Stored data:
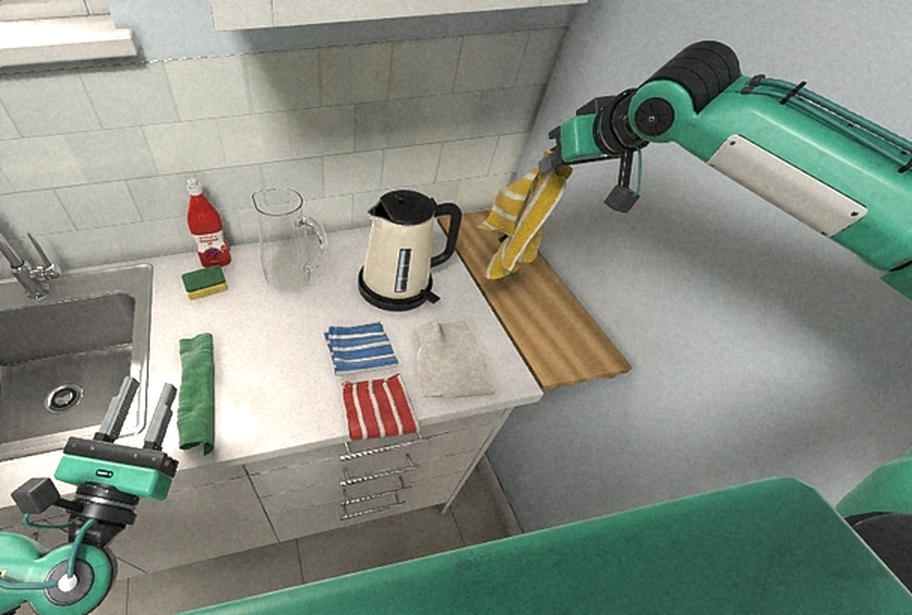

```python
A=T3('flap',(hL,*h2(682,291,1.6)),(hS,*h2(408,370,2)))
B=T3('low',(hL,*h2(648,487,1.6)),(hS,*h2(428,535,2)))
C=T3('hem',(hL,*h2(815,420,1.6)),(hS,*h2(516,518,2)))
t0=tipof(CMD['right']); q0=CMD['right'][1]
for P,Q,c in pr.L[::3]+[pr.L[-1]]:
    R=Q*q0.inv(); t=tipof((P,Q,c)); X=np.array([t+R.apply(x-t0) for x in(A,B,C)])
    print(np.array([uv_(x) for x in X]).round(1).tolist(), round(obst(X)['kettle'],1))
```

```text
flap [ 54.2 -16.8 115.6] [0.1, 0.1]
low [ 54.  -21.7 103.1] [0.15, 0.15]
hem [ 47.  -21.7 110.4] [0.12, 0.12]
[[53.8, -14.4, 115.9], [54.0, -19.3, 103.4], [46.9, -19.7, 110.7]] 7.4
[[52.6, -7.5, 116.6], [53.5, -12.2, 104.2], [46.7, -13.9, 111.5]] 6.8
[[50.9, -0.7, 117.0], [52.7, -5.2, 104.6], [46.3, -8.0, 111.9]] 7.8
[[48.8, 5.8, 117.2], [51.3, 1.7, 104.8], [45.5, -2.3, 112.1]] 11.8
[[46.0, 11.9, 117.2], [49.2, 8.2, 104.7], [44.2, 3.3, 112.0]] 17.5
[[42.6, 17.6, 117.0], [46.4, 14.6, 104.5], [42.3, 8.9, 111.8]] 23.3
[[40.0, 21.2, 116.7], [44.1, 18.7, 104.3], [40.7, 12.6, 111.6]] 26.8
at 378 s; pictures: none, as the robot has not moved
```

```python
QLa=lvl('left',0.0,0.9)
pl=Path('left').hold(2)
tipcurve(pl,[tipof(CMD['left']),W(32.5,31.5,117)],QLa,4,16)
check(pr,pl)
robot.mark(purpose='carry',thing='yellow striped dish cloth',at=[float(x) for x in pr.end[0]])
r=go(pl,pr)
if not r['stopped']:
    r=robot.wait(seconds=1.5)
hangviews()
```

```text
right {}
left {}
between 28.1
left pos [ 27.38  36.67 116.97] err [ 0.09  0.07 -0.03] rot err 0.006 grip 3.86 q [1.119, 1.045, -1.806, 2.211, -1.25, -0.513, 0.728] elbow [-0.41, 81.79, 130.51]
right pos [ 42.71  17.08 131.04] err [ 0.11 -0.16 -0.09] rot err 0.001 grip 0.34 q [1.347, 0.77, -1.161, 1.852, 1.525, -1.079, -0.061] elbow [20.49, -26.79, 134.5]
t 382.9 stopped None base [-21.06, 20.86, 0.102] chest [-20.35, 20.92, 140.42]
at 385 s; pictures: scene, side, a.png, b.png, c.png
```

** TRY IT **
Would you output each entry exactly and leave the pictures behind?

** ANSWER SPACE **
```python
A=T3('flap',(hL,*h2(682,291,1.6)),(hS,*h2(408,370,2)))
B=T3('low',(hL,*h2(648,487,1.6)),(hS,*h2(428,535,2)))
C=T3('hem',(hL,*h2(815,420,1.6)),(hS,*h2(516,518,2)))
t0=tipof(CMD['right']); q0=CMD['right'][1]
for P,Q,c in pr.L[::3]+[pr.L[-1]]:
    R=Q*q0.inv(); t=tipof((P,Q,c)); X=np.array([t+R.apply(x-t0) for x in(A,B,C)])
    print(np.array([uv_(x) for x in X]).round(1).tolist(), round(obst(X)['kettle'],1))
```

```text
flap [ 54.2 -16.8 115.6] [0.1, 0.1]
low [ 54.  -21.7 103.1] [0.15, 0.15]
hem [ 47.  -21.7 110.4] [0.12, 0.12]
[[53.8, -14.4, 115.9], [54.0, -19.3, 103.4], [46.9, -19.7, 110.7]] 7.4
[[52.6, -7.5, 116.6], [53.5, -12.2, 104.2], [46.7, -13.9, 111.5]] 6.8
[[50.9, -0.7, 117.0], [52.7, -5.2, 104.6], [46.3, -8.0, 111.9]] 7.8
[[48.8, 5.8, 117.2], [51.3, 1.7, 104.8], [45.5, -2.3, 112.1]] 11.8
[[46.0, 11.9, 117.2], [49.2, 8.2, 104.7], [44.2, 3.3, 112.0]] 17.5
[[42.6, 17.6, 117.0], [46.4, 14.6, 104.5], [42.3, 8.9, 111.8]] 23.3
[[40.0, 21.2, 116.7], [44.1, 18.7, 104.3], [40.7, 12.6, 111.6]] 26.8
at 378 s; pictures: none, as the robot has not moved
```

```python
QLa=lvl('left',0.0,0.9)
pl=Path('left').hold(2)
tipcurve(pl,[tipof(CMD['left']),W(32.5,31.5,117)],QLa,4,16)
check(pr,pl)
robot.mark(purpose='carry',thing='yellow striped dish cloth',at=[float(x) for x in pr.end[0]])
r=go(pl,pr)
if not r['stopped']:
    r=robot.wait(seconds=1.5)
hangviews()
```

```text
right {}
left {}
between 28.1
left pos [ 27.38  36.67 116.97] err [ 0.09  0.07 -0.03] rot err 0.006 grip 3.86 q [1.119, 1.045, -1.806, 2.211, -1.25, -0.513, 0.728] elbow [-0.41, 81.79, 130.51]
right pos [ 42.71  17.08 131.04] err [ 0.11 -0.16 -0.09] rot err 0.001 grip 0.34 q [1.347, 0.77, -1.161, 1.852, 1.525, -1.079, -0.061] elbow [20.49, -26.79, 134.5]
t 382.9 stopped None base [-21.06, 20.86, 0.102] chest [-20.35, 20.92, 140.42]
at 385 s; pictures: scene, side, a.png, b.png, c.png
```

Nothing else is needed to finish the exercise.